How do adolescent sports injuries occur?

The number of adolescents who participate in organized sports has increased over the last few decades. In particular, the number of young women participating in sports has grown very rapidly. With this increase has come a corresponding increase in sports injuries. Forty percent of all pediatric injuries are sports-related. Estimates put this number at 4.4 million injuries per year. Overall, male and female injury rates are becoming equal.

Injuries related to sports participation fall into two types of trauma: micro (due to repetitive trauma) and macro (due to a single traumatic event). Often these injuries are trivialized and the young athlete is asked or encouraged to "toughen up and play through the pain." This approach is not in the young athlete's best interest for the following reasons:

  • It often leads to delayed healing and return to sports.
  • It can turn an easily treatable injury into one that becomes difficult to treat.
  • In some cases, it can result in a prominent injury that precludes sports participation.

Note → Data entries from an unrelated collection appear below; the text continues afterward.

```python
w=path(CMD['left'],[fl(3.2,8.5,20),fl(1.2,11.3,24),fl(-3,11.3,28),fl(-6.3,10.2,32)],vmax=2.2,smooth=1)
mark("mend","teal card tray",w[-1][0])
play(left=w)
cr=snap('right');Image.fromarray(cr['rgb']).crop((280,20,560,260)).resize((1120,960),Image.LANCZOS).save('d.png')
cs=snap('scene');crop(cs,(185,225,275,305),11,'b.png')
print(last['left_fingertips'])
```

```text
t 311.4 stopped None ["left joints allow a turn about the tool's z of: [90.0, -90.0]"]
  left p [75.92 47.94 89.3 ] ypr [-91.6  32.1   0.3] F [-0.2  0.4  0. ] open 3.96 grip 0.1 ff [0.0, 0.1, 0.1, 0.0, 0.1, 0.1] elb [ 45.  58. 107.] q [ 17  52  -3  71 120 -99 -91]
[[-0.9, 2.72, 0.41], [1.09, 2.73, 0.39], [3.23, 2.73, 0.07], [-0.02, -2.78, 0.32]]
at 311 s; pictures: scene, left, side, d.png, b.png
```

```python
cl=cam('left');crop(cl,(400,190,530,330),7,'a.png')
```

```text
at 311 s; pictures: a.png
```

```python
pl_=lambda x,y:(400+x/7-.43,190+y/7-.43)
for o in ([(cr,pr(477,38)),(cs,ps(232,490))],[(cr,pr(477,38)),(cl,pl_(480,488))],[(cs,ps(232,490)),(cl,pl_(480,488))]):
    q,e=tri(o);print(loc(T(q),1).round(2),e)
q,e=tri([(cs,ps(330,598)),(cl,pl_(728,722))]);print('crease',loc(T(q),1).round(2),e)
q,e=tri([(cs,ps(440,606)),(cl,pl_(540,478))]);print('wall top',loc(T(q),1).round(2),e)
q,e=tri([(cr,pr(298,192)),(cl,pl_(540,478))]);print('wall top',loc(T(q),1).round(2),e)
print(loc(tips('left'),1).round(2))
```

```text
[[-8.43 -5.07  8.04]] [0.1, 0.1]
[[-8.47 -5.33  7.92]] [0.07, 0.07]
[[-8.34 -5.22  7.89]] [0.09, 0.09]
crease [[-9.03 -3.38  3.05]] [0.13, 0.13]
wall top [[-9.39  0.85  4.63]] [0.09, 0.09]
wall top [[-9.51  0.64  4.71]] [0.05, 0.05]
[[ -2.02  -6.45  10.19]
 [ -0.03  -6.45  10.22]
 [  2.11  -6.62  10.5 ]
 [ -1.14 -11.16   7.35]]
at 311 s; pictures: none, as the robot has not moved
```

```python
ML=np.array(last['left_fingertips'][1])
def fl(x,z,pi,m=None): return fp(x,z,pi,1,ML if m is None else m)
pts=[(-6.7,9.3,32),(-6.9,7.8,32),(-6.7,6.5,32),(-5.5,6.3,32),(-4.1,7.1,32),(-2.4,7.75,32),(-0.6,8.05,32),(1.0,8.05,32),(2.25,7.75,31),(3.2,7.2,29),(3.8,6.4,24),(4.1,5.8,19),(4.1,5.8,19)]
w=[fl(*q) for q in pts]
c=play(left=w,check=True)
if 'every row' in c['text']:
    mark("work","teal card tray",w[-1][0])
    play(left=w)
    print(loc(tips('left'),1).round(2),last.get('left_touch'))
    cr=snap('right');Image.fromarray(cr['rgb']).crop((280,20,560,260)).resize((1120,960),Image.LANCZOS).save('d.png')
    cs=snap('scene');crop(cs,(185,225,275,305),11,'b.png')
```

The adolescent is still growing. The growth plates (physis) are cartilaginous (strong connective tissue) areas of the bones from which the bones elongate or enlarge. Repetitive stress or sudden large forces can cause injury to these areas. In the adolescent knee, such injuries include:

  • Fracture: Breaking of the growth plates. A fracture through the growth plate can be a very serious injury that can stop the bone from growing properly. These fractures should be treated by an orthopedist, as some will require surgery.
  • Osgood-Schlatter's disease: Pain at the knob just below the knee cap (tibia tubercle). Overuse injury may occur because of year-round sports participation. This type of injury responds to rest and activity modification. Adolescents will outgrow Osgood-Schlatter's.
  • Sindig-Larsen-Johansson disease: Pain at the lower pole of the knee cap (patella). Sindig-Larsen-Johansson disease is caused by overuse and is treated with rest. Adolescents will outgrow it.
  • Osteochondritis dissecans: Separation of a piece of bone from its bed in the knee joint. This injury is usually due to one major macro event, with repetitive macro trauma that prevents complete healing. This injury is potentially very serious. Treatment varies from rest to surgery.
  • Bipartite/multipartite patella: Results from failure of a bone growth center to fuse normally. Rest is the first line of treatment, but if pain persists, surgery may be required.
  • Anterior knee pain: Anterior knee pain, or patella femoral syndrome, is often passed off as growing pains. Causes of this pain include overuse, muscle imbalance, poor flexibility, poor alignment, or, more commonly, a combination of these. Anterior knee pain is one of the most difficult adolescent knee injuries to sort out and treat. Accurate diagnosis and treatment depends on finding a musculoskeletal specialist with a special interest and expertise in this difficult area.
  • Patellar instability: Patellar (kneecap) instability can range from partial dislocation (subluxation) to dislocation with fracture. Partial dislocation can often be treated conservatively. Dislocation with or without fracture is a much more serious injury and usually will require surgery.
  • Knee ligaments and the menisci (cartilage between the leg bones): Have greater blood supply and are more elastic in adolescents than in adults. As adolescents near the end of bone growth, their injuries become more adult-like and the adolescents become more susceptible to meniscal and anterior cruciate ligament (ACL) injuries.
  • Medial collateral ligament (MCL) injury: This injury results from a lateral blow to the knee. Pain is felt on inner side (medially) of the knee. MCL injuries respond well to protective bracing and conservative treatment.
  • Anterior cruciate ligament (ACL) injury:This injury is most commonly caused by a non – contact twisting or deceleration mechanism which results in excessive hyperextension or interval rotation forces on the anterior cruciate ligament. Non-contact injuries of the ACL are becoming more common than contact injuries. Adolescent females are at high risk. Combination injuries with MCL or menisci are common. Surgical reconstruction is needed if the adolescent wishes to continue participating in "stop-and-start" sports.
  • Meniscal injury: An injury to the meniscus, the crescent-shaped cartilage between the thigh bone (femur) and lower leg bone (tibia). These injuries usually result from twisting. Swelling, catching, and locking of the knee are common. Nearly all of these types of injuries will require arthroscopic surgery.